This time of year citrus fruits are among my favorite local produce offerings available in great variety and abundance -- from tangelos and pomelos to minneolas, clementines and satsumas -- the different flavors and colors are wonderful to explore and a great way to perk up winter meals. I was particularly excited to see beautiful blood oranges popping up at the farmer's market these past few weeks - their striking color lends a vibrant touch to salads and other dishes. Please check out our Farmer's Market Recipe of the Month, bringing together one of my favorite winter combinations: citrus and beets.

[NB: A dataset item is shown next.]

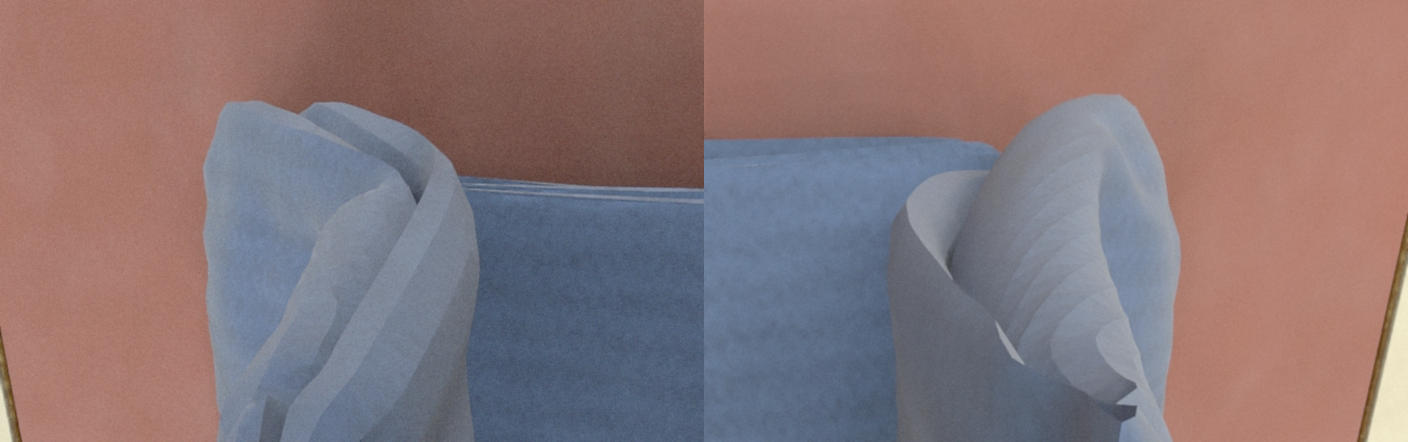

Miso-Glazed Barley with Citrus & Roasted Beets
Ingredients
- 1 T. grapeseed oil
- 1 t. sesame oil
- 1 shallot, minced
- 1 t. grated ginger
- 1/2 c. hulled barley
- 1 1/2 c. vegetable stock or water
- 2 T. white miso paste
- 1 bunch small-medium beets
- 4 scallions, thinly sliced, white and green parts
- 2 navel or blood oranges, sectioned
- 2 T. rice wine vinegar
- 2 T. pine nuts, toasted
- kosher salt and fresh-ground pepper
Preparation
- In medium saute pan, heat oil. Add shallots and saute 2-3 minutes until beginning to soften.

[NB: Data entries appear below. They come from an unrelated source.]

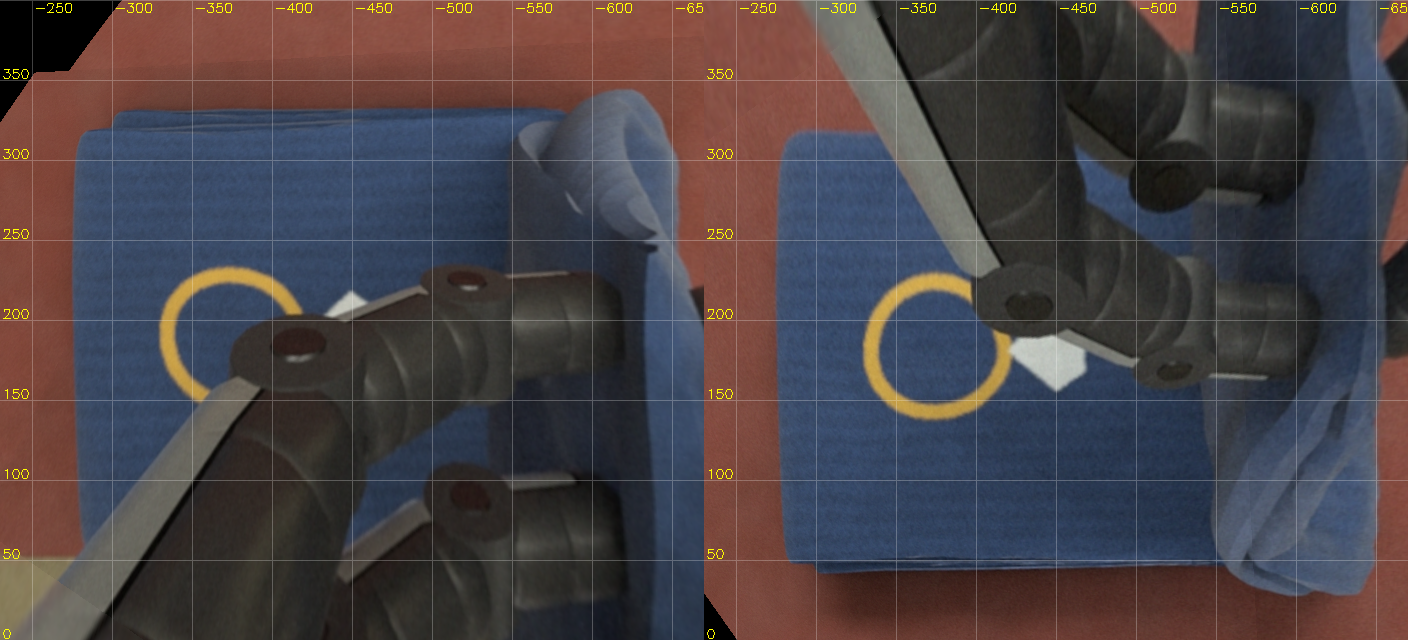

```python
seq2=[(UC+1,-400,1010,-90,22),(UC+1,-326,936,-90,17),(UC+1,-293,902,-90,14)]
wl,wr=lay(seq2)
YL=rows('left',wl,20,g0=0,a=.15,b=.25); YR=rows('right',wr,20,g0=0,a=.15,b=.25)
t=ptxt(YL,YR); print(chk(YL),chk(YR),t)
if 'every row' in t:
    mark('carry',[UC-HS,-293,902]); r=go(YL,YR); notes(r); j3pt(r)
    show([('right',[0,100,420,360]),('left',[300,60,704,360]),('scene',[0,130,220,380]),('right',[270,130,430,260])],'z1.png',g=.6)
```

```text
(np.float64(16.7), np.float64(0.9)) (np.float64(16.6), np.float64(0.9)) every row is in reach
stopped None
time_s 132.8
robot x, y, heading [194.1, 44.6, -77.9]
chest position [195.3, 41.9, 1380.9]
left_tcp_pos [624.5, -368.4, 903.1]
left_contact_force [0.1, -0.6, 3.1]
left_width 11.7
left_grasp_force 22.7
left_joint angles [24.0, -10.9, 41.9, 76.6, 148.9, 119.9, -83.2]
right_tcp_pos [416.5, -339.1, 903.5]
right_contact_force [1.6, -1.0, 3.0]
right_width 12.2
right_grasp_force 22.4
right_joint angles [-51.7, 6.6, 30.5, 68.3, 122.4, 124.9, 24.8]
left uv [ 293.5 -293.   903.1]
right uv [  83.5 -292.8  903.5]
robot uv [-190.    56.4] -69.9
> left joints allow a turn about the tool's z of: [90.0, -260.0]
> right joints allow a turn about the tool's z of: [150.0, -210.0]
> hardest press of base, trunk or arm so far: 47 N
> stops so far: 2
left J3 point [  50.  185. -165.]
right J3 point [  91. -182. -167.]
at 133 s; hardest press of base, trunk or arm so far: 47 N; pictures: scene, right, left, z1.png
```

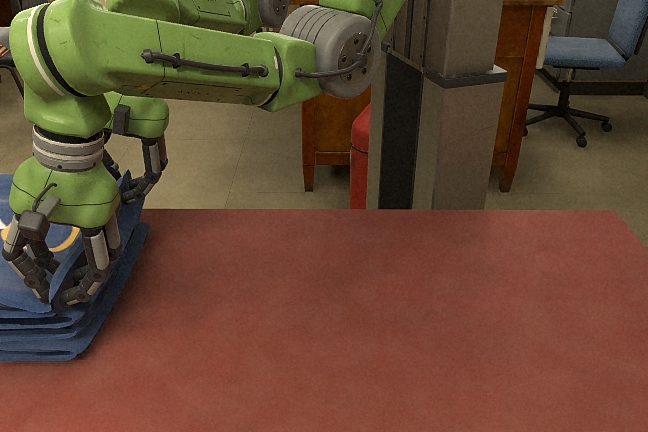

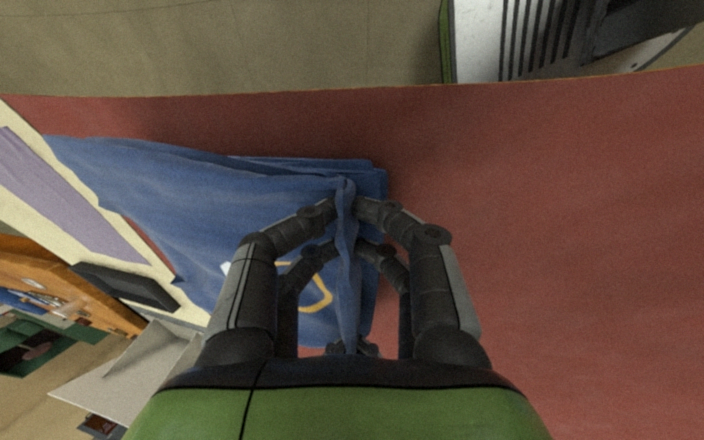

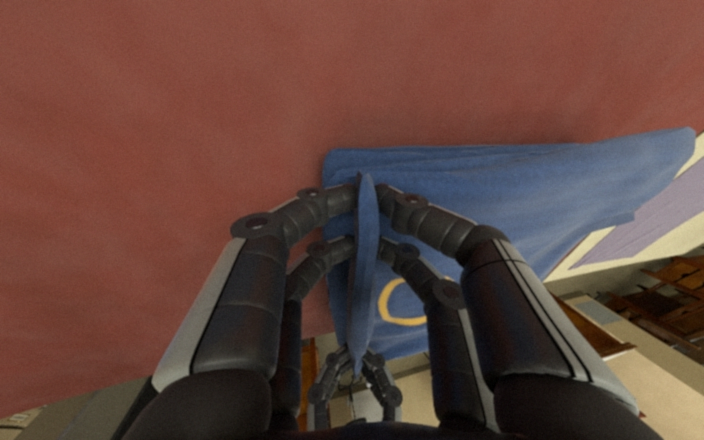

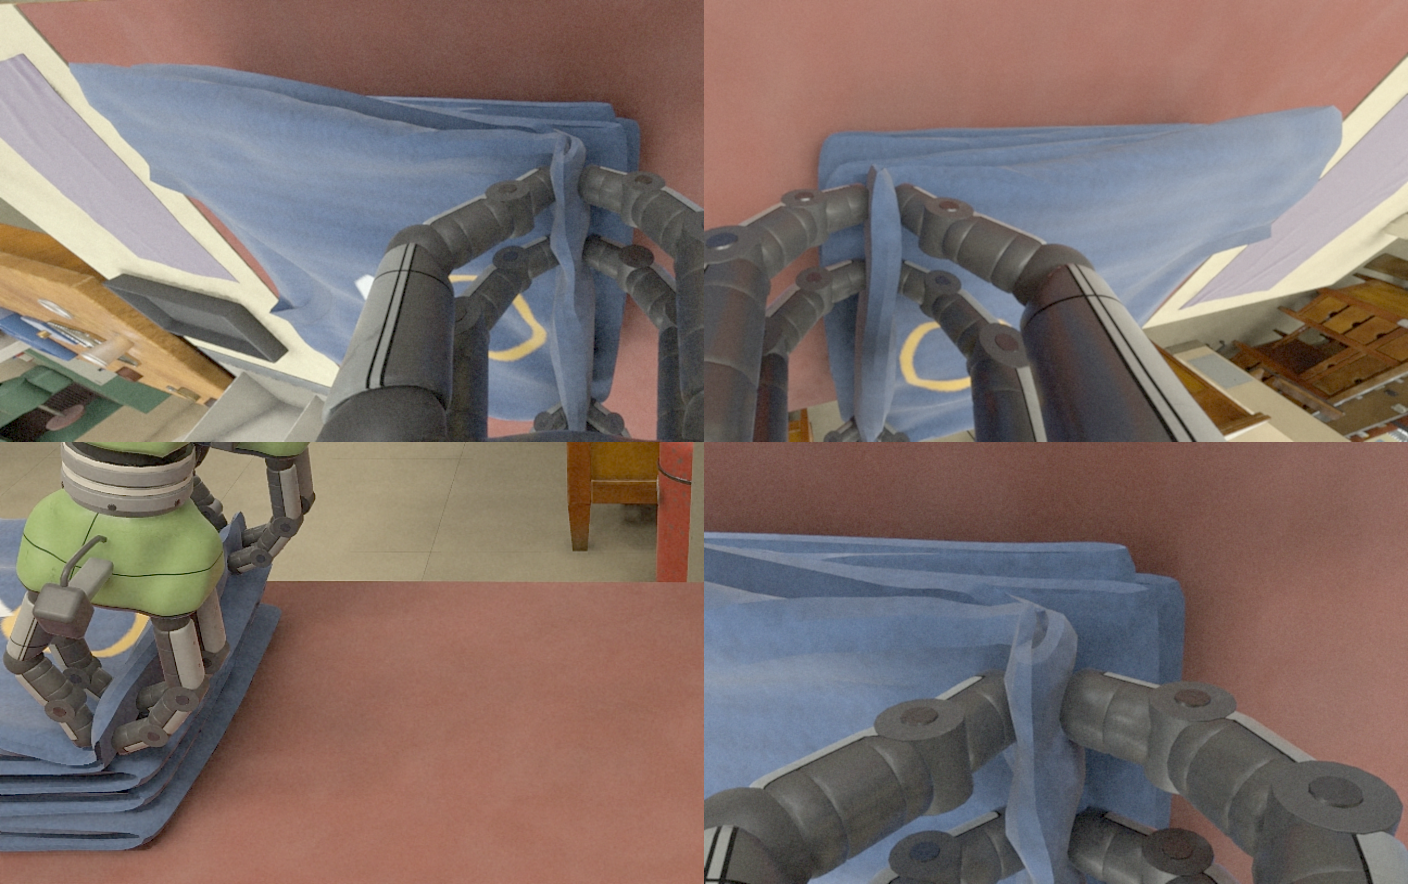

- Add ginger, and barley and saute until barley is beginning to toast, another 4-5 minutes.
- Add miso paste, 1 1/2 cups stock or water and 1 t. kosher salt. Bring to boil, then reduce to simmer, cover and cook 50-60 minutes or until barley is fully cooked, adding additional liquid as needed.
- In the meantime, remove greens from beets and wrap beets in foil. Roast in 400 degree oven for 30-40 minutes or until they pierce easily with a paring knife. Remove from heat and allow to cool, then carefully slip outer skin from beets. Slice into 1/4" slices lengthwise.
- When barley and beets are cooked, toss barley, scallions, and rice vinegar in medium bowl. Taste and adjust seasonings, particularly salt and pepper.
- Top barley with beets, citrus, and pine nuts. Serve warm or room temperature.